I think it even possible that the physical world is something that happens emergently inside mind, or is in some sense the content of mind, or represents the structure, seen at a certain level, of a kind of mental activity. After all, physics seems to reduce to math and information and maybe ultimately logic, which are themselves decidedly not very "stuff-like", seemingly rather more like cognition. We still, because of physics history, call the small constituents of reality "particles", but when you really examine the concept, the particles of modern physics are not at all what we intuit when using that word. A picture often presented in physics is that of a photon, a discreet packet of energy, being absorbed by an electron and thereby converted into a higher energy state of that electron. What is really happening here? Do we really understand matter-energy equivalence? Consider that a particle itself can be converted into momentum. What is this "stuff" then?

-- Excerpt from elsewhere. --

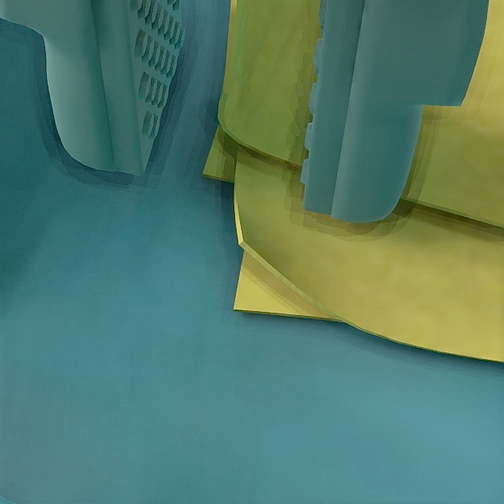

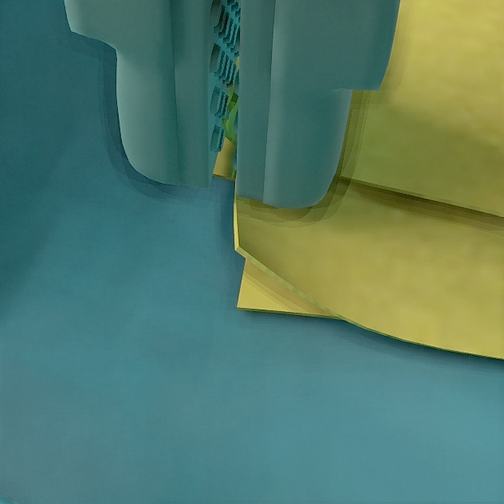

And from the perspective of the photon, because of length contraction, there is no distance or time interval in the crossing. The source and destination electrons are, for the photon, co-located or touching. Perhaps photons aren't real particles moving through space. Maybe space itself isn't what we imagine it to be. A seeming travel of a photon, which has never been observed by the way, might be one electron directly exchanging information with another by a sort of "local" action, transferring energy from one to another.
As little as we currently understand about the deep nature of things, I'd say it is extremely premature to claim that we know that things located in space and things not located in space cannot be related. Also, the idea that there can be nothing real that isn't located in space is absurd, space itself being the perfect example. Is space located in space? No? Is it therefore unreal? The laws of physics, mathematics, and logic are all real and not spatially located.

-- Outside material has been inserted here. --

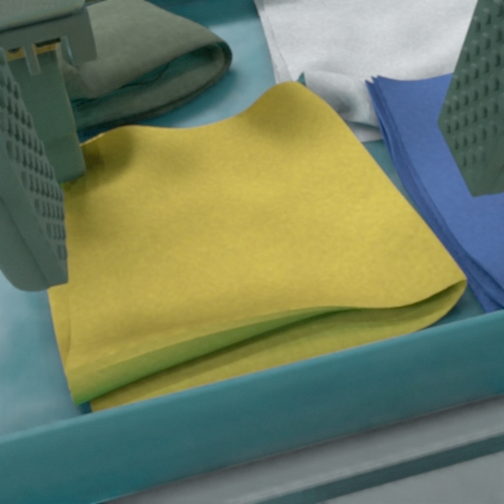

If space is emergent, as it seems it might well be, then even the things seemingly in space aren't truly located in space. And this would cause trouble for the idea of a problem with interaction between spatially located things and things not spatially located. Instead, we'd be talking about relationships where none of the things involved have true spatial location.
And what if space emerges in mind? What if matter and space are contents of mind? Mind is then clearly not in space and yet it is easy to see that mind could be said to have some bearing on its contents. If you have trouble with this in the big, real world, consider how the argument in the OP would play in a dream. The "dream-physical", or the content of the dream world, lives in the dream world, while the mind transcends it, and yet they clearly are related. But of course, this is not truly a dualistic picture. But a kind of dualism could certainly be apparent or emergent at a certain level.